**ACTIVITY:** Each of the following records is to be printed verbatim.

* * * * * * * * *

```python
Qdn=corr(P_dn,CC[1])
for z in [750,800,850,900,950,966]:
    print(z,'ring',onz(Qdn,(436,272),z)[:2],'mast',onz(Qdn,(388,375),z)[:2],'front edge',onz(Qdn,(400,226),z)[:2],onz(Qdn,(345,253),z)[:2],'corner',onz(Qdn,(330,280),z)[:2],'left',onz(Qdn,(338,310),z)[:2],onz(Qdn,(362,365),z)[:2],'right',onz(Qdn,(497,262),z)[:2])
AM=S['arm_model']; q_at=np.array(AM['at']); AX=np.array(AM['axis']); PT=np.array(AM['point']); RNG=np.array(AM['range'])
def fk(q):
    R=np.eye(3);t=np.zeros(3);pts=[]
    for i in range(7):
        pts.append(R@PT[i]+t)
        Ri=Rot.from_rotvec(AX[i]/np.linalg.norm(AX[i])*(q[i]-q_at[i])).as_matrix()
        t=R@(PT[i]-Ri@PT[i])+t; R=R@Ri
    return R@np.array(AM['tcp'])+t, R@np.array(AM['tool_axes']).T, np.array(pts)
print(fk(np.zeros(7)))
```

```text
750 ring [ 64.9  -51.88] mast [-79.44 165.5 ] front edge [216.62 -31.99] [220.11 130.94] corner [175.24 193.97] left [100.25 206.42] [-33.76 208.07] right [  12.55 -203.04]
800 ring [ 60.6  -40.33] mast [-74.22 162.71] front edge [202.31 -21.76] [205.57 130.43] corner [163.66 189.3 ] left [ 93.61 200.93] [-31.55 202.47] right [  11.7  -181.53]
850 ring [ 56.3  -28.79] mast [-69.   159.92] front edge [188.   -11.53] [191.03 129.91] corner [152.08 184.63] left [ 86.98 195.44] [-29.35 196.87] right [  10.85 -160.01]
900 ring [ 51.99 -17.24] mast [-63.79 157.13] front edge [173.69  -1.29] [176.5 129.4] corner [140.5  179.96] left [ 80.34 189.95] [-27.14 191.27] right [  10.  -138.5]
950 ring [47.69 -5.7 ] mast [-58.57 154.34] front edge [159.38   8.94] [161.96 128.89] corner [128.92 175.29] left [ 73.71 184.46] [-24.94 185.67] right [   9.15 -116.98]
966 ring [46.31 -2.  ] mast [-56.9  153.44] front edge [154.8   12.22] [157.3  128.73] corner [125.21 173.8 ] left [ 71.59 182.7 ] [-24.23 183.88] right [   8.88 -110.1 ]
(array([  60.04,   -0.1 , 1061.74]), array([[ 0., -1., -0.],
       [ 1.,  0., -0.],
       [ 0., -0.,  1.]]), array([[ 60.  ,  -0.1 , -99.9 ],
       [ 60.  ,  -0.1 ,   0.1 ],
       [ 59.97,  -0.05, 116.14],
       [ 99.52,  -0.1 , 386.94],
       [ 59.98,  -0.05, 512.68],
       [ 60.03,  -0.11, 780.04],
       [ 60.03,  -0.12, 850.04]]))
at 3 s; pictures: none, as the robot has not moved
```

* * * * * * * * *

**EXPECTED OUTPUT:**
```python
Qdn=corr(P_dn,CC[1])
for z in [750,800,850,900,950,966]:
    print(z,'ring',onz(Qdn,(436,272),z)[:2],'mast',onz(Qdn,(388,375),z)[:2],'front edge',onz(Qdn,(400,226),z)[:2],onz(Qdn,(345,253),z)[:2],'corner',onz(Qdn,(330,280),z)[:2],'left',onz(Qdn,(338,310),z)[:2],onz(Qdn,(362,365),z)[:2],'right',onz(Qdn,(497,262),z)[:2])
AM=S['arm_model']; q_at=np.array(AM['at']); AX=np.array(AM['axis']); PT=np.array(AM['point']); RNG=np.array(AM['range'])
def fk(q):
    R=np.eye(3);t=np.zeros(3);pts=[]
    for i in range(7):
        pts.append(R@PT[i]+t)
        Ri=Rot.from_rotvec(AX[i]/np.linalg.norm(AX[i])*(q[i]-q_at[i])).as_matrix()
        t=R@(PT[i]-Ri@PT[i])+t; R=R@Ri
    return R@np.array(AM['tcp'])+t, R@np.array(AM['tool_axes']).T, np.array(pts)
print(fk(np.zeros(7)))
```

```text
750 ring [ 64.9  -51.88] mast [-79.44 165.5 ] front edge [216.62 -31.99] [220.11 130.94] corner [175.24 193.97] left [100.25 206.42] [-33.76 208.07] right [  12.55 -203.04]
800 ring [ 60.6  -40.33] mast [-74.22 162.71] front edge [202.31 -21.76] [205.57 130.43] corner [163.66 189.3 ] left [ 93.61 200.93] [-31.55 202.47] right [  11.7  -181.53]
850 ring [ 56.3  -28.79] mast [-69.   159.92] front edge [188.   -11.53] [191.03 129.91] corner [152.08 184.63] left [ 86.98 195.44] [-29.35 196.87] right [  10.85 -160.01]
900 ring [ 51.99 -17.24] mast [-63.79 157.13] front edge [173.69  -1.29] [176.5 129.4] corner [140.5  179.96] left [ 80.34 189.95] [-27.14 191.27] right [  10.  -138.5]
950 ring [47.69 -5.7 ] mast [-58.57 154.34] front edge [159.38   8.94] [161.96 128.89] corner [128.92 175.29] left [ 73.71 184.46] [-24.94 185.67] right [   9.15 -116.98]
966 ring [46.31 -2.  ] mast [-56.9  153.44] front edge [154.8   12.22] [157.3  128.73] corner [125.21 173.8 ] left [ 71.59 182.7 ] [-24.23 183.88] right [   8.88 -110.1 ]
(array([  60.04,   -0.1 , 1061.74]), array([[ 0., -1., -0.],
       [ 1.,  0., -0.],
       [ 0., -0.,  1.]]), array([[ 60.  ,  -0.1 , -99.9 ],
       [ 60.  ,  -0.1 ,   0.1 ],
       [ 59.97,  -0.05, 116.14],
       [ 99.52,  -0.1 , 386.94],
       [ 59.98,  -0.05, 512.68],
       [ 60.03,  -0.11, 780.04],
       [ 60.03,  -0.12, 850.04]]))
at 3 s; pictures: none, as the robot has not moved
```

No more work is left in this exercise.